El aire es la materia prima de la vida y del lenguaje; el aliento, el espacio metafórico de la memoria. Al nombrar lo que recordamos, sugerir lo que escondemos, construimos puentes entre épocas, organismos, y partículas atómicas. Los exiliados ya no son de su lugar de origen, han perdido ese color que da la convivencia cotidiana con el lugar y su gente, pero tampoco son del lugar al que llegan… hablan diferente, tienen un peculiar savoir vivre. Y no es que sus raíces se hayan cortado, como llegué a pensar en mi adolescencia en que me encontraba perdida, buscando el significado de mi identidad entre células sociales en las que no lograba pertenecer del todo. No, las raíces no son más cortas, son incluso más largas, extendidas, interdimensionales, como una palmera invertida con algo de neblina y cantidad de aves que cantan en diversas lenguas. Así son mis raíces, una babel profunda, atraviesan el horror de las guerras, pero también penetran mucho más allá de los extraviados, los desaparecidos, las víctimas o victimarios, los sobrevivientes, las heridas, las armerías y las bombas… se hunden hasta el inicio de los tiempos, beben del corazón hirviente de la Tierra, y portan rayos de Sol, saben, conocen las historias que las montañas cantan en los sueños. Así, tal vez, duele menos el fragmento de oscuridad del Holocausto, abrazado entre siglos con relojes de sol y agendas políglotas, decoradas de arcoíris con brillo de mariposas.
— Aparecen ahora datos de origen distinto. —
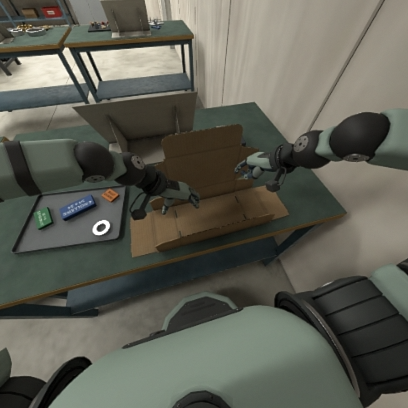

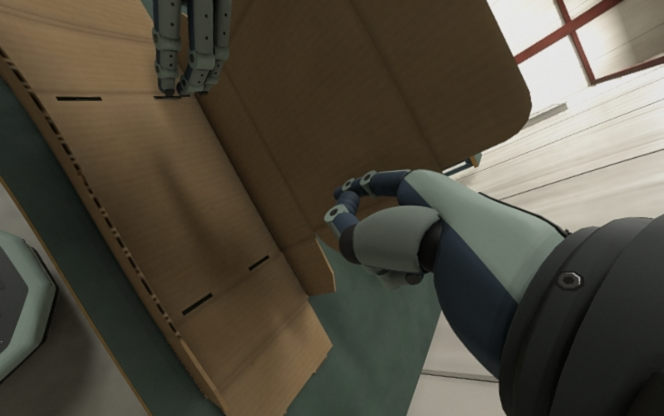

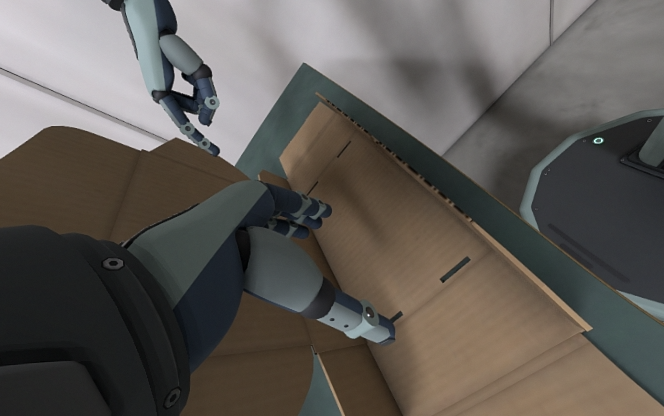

Mi bisabuela llegó a México por el puerto de Veracruz. Tardó 28 días en barco, y al tocar tierra mexicana lamentablemente le robaron la mayoría de su equipaje. Actualmente podríamos viajar de México a París en 10 horas y 35 minutos, y después tomar un taxi para llegar en 27 minutos más al hotel, 11 horas en total. En los años veinte, a mi Oma le tomó 15 días cruzar los caminos entre el puerto de Veracruz y la ciudad de Tapanatepec, y otros 15 días más para llegar a San Cristóbal, Chiapas. Dos meses entre vómitos, mareos, incertidumbre, valor y entereza. Opa era ingeniero eléctrico, por lo que construyó una planta de luz para brindar ese servicio al pueblo y vivir de ello. Sin embargo, luego de asentarse, mis bisabuelos sufrieron la violencia de los conflictos agrarios en el estado. En ocasiones les quemaron la casa, en otra ocasión les expropiaron su negocio.
Es difícil imaginar todo lo que pudieron haber sufrido nuestros antepasados, antes, durante y después de las guerras… No es fácil resumir lo que significa ser humano. Cuando le pregunté a mi abuelo ¿por qué no regresaba a Suiza, Alemania o Francia?, su respuesta fue inmediata. -No tengo nada allá, no conozco a nadie, los que conocí alguna vez ya se han muerto.
Logré entender o visualizar algunos menesteres o pormenores al ver la película «África Mía«, porque si bien México y África tienen grandes diferencias, la historia de la baronesa y sus amores me permitió asomarme al pasado. Esta película protagonizada por Meryl Streep ya tiene 35 años, y yo no me estoy haciendo más joven. Tal vez un día, también seré un recuerdo, si soy afortunada, y alguien alguna vez intenta hacer memoria, tratar de entender esta época en que vivo, que dentro de cien años podría ser difícil de imaginar. Dicen que el ángel de la guarda de cada uno de nosotros no sólo nos cuida y acompaña, sino que también nos ayudará en su momento a entregar cuentas.
Hacer tabla rasa… pensar si en nuestra balanza personal pesan más las virtudes o los vicios, la inclusión y la compasión o el racismo y toda forma de intolerancia que pueda conducir a la violencia. Días como hoy, nos invitan a hacer memoria de la liberación de las sombras del exterminio nazi de Auschwitz-Birkenau. Es momento para bendecir y enviar luz a los que se han ido, y recordar juntos que conmemorar la libertad y la fraternidad es un compromiso por mantener vivo el respeto a los derechos humanos y a la paz.